Wśród rodzajów postępowań sądowych najwięcej ogłoszono upadłości likwidacyjnych – 286. Na drugim miejscu znalazły się postępowania o zatwierdzenie układu (178). To ogromny wzrost w porównaniu z analogicznym okresem 2020 roku, kiedy odnotowano ich 16. Zmniejszyła się natomiast liczba postępowań sanacyjnych. Po III kw. 2021 jest ich 50, podczas gdy w tym samym okresie 2020 roku było ich 92, zaznaczono.
„We wszystkich branżach widzimy wzrost niewypłacalności. […] Największy skok zanotowało rolnictwo (+301%) oraz usługi (+156%) i transport (+148%). Najwięcej postępowań ogłoszono w usługach, czyli 533, co stanowi 29% wszystkich przypadków” – czytamy także.
„W populacji niewypłacalnych biznesów zdecydowanie dominowały mniejsze podmioty. To przedsiębiorcy, spółki cywilne oraz rolnicy najczęściej ogłaszali upadłość stanowiąc 60% ogółu niewypłacalności. Bardzo wysoki udział upadłości z sektora usług (29%) wynikał wprost z
wielomiesięcznych obostrzeń i ograniczeń dotykających branże HoReCa, eventową czy szkoleniową. Wśród podmiotów większych sytuacja wyglądała wciąż stabilnie. Wiele przedsiębiorstw mogło dalej korzystać ze środków pomocowych ze strony państwa, podczas gdy polska gospodarka wyraźnie odbiła przekraczając poziom PKB z przed pandemii już w 2 kwartale 2021. Dyscyplina płatnicza kontrahentów nie uległa zasadniczemu pogorszeniu, dlatego ubezpieczyciele dalej notowali bardzo niskie poziomy szkodowości” – skomentowała dyrektor działu oceny ryzyka w Coface w Polsce Barbara Kamińska.
Jak wskazała, obecnie największe wyzwanie gospodarcze dla przedsiębiorstw przemysłowych w Polsce stanowią braki podażowe i to one hamują ekspansję wielu firm.
„Przestoje branży motoryzacyjnej stanowią tu dobry przykład.
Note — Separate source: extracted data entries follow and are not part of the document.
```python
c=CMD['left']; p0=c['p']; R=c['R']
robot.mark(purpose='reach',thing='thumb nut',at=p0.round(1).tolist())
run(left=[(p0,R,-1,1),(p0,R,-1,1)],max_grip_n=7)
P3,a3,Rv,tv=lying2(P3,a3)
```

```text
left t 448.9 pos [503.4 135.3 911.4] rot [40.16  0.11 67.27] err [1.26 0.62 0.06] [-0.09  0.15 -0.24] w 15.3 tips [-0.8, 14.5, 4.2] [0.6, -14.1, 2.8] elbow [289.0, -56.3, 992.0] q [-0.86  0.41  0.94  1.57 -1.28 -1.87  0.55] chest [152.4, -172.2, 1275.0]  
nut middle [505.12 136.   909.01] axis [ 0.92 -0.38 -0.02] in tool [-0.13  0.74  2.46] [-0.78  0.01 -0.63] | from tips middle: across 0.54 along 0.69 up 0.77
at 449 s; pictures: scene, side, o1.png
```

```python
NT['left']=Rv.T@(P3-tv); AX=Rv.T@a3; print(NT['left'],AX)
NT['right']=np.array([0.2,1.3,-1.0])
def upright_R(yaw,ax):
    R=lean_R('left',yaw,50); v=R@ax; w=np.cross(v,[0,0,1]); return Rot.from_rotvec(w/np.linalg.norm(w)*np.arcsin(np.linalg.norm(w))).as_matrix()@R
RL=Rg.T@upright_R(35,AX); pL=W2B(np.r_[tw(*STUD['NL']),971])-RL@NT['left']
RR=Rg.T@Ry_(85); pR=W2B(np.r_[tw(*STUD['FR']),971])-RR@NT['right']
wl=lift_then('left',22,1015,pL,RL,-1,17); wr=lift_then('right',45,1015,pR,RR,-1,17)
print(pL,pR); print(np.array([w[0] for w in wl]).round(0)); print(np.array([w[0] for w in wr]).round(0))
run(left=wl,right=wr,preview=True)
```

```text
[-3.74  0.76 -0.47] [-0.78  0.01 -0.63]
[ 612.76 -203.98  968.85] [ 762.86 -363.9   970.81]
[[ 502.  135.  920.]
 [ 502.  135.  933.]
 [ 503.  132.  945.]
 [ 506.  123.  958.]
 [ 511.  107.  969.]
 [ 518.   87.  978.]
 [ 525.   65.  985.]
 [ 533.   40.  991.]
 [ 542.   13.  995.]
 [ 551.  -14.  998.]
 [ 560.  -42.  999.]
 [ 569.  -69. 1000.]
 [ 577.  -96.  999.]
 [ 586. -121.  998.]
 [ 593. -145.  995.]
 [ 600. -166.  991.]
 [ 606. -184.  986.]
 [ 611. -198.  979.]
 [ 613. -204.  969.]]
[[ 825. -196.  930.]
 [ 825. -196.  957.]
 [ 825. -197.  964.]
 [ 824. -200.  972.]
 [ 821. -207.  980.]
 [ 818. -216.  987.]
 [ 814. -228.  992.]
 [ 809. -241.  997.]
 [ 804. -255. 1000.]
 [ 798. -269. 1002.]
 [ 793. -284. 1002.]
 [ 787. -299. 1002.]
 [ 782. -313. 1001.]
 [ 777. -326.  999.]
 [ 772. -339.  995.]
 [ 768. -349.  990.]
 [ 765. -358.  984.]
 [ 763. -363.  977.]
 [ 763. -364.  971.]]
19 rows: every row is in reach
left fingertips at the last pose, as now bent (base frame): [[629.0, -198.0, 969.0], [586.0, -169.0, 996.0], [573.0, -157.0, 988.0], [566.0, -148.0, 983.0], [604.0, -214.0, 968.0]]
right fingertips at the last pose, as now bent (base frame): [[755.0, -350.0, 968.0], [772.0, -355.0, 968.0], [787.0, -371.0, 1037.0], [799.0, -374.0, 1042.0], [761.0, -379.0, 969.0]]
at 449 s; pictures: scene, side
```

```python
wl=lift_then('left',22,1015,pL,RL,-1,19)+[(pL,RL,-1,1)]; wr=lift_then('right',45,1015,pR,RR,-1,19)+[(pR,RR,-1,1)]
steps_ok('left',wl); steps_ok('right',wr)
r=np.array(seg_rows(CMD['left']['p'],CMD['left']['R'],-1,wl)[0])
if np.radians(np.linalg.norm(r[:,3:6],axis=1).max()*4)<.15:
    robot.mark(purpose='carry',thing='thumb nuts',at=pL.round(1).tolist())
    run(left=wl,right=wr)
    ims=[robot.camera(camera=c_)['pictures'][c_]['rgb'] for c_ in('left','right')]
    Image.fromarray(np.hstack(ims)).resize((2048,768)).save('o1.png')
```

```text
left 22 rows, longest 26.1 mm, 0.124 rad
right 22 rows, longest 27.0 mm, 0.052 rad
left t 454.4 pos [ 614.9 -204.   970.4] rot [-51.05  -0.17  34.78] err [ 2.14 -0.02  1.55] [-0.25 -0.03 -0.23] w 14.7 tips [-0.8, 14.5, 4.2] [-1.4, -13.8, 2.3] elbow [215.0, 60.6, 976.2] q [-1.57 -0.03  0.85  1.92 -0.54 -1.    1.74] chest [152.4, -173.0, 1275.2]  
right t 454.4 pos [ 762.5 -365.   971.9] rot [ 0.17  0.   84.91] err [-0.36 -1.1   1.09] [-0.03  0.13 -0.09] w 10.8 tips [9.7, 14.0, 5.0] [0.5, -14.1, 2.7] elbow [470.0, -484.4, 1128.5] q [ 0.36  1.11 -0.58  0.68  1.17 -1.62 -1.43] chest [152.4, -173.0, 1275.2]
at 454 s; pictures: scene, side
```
Szybujące ceny surowców, paliw, energii, transportu czy wzrost wynagrodzeń
przekładają się na wysoką inflację. Nie wszystkim firmom na rynku uda się przetransferować ten wzrost kosztów na odbiorców. Wciąż nieopanowana sytuacja pandemiczna, bariery podażowe czy możliwe osłabienie popytu wewnętrznego wraz z wycofywaniem środków pomocowych mogą przynieść w przyszłym roku wzrost zatorów płatniczych i upadłości również wśród większych graczy” – uważa Kamińska.